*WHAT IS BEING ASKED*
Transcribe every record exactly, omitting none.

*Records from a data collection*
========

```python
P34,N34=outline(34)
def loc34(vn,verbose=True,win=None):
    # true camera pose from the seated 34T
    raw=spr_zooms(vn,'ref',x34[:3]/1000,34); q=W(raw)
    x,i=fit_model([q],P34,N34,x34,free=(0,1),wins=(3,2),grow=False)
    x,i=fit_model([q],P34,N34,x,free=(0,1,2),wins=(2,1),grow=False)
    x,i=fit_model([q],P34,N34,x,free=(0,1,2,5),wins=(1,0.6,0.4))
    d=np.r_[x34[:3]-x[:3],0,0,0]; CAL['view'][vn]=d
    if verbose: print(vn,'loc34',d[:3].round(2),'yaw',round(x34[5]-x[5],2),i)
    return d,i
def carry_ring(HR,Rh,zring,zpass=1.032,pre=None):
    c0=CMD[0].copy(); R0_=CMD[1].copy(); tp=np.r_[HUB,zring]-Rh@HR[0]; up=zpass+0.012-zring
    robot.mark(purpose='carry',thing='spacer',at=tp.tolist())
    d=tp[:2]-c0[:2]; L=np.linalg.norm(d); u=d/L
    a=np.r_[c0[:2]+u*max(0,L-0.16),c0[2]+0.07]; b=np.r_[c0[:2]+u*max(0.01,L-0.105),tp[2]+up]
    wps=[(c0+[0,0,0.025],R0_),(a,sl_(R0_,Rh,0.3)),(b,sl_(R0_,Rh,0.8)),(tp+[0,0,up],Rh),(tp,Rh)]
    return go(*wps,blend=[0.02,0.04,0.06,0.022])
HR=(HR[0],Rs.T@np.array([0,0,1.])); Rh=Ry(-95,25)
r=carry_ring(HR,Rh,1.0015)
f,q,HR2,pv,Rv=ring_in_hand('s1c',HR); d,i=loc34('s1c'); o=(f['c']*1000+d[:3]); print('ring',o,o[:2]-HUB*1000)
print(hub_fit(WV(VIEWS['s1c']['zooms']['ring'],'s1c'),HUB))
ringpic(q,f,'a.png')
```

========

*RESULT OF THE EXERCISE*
```python
P34,N34=outline(34)
def loc34(vn,verbose=True,win=None):
    # true camera pose from the seated 34T
    raw=spr_zooms(vn,'ref',x34[:3]/1000,34); q=W(raw)
    x,i=fit_model([q],P34,N34,x34,free=(0,1),wins=(3,2),grow=False)
    x,i=fit_model([q],P34,N34,x,free=(0,1,2),wins=(2,1),grow=False)
    x,i=fit_model([q],P34,N34,x,free=(0,1,2,5),wins=(1,0.6,0.4))
    d=np.r_[x34[:3]-x[:3],0,0,0]; CAL['view'][vn]=d
    if verbose: print(vn,'loc34',d[:3].round(2),'yaw',round(x34[5]-x[5],2),i)
    return d,i
def carry_ring(HR,Rh,zring,zpass=1.032,pre=None):
    c0=CMD[0].copy(); R0_=CMD[1].copy(); tp=np.r_[HUB,zring]-Rh@HR[0]; up=zpass+0.012-zring
    robot.mark(purpose='carry',thing='spacer',at=tp.tolist())
    d=tp[:2]-c0[:2]; L=np.linalg.norm(d); u=d/L
    a=np.r_[c0[:2]+u*max(0,L-0.16),c0[2]+0.07]; b=np.r_[c0[:2]+u*max(0.01,L-0.105),tp[2]+up]
    wps=[(c0+[0,0,0.025],R0_),(a,sl_(R0_,Rh,0.3)),(b,sl_(R0_,Rh,0.8)),(tp+[0,0,up],Rh),(tp,Rh)]
    return go(*wps,blend=[0.02,0.04,0.06,0.022])
HR=(HR[0],Rs.T@np.array([0,0,1.])); Rh=Ry(-95,25)
r=carry_ring(HR,Rh,1.0015)
f,q,HR2,pv,Rv=ring_in_hand('s1c',HR); d,i=loc34('s1c'); o=(f['c']*1000+d[:3]); print('ring',o,o[:2]-HUB*1000)
print(hub_fit(WV(VIEWS['s1c']['zooms']['ring'],'s1c'),HUB))
ringpic(q,f,'a.png')
```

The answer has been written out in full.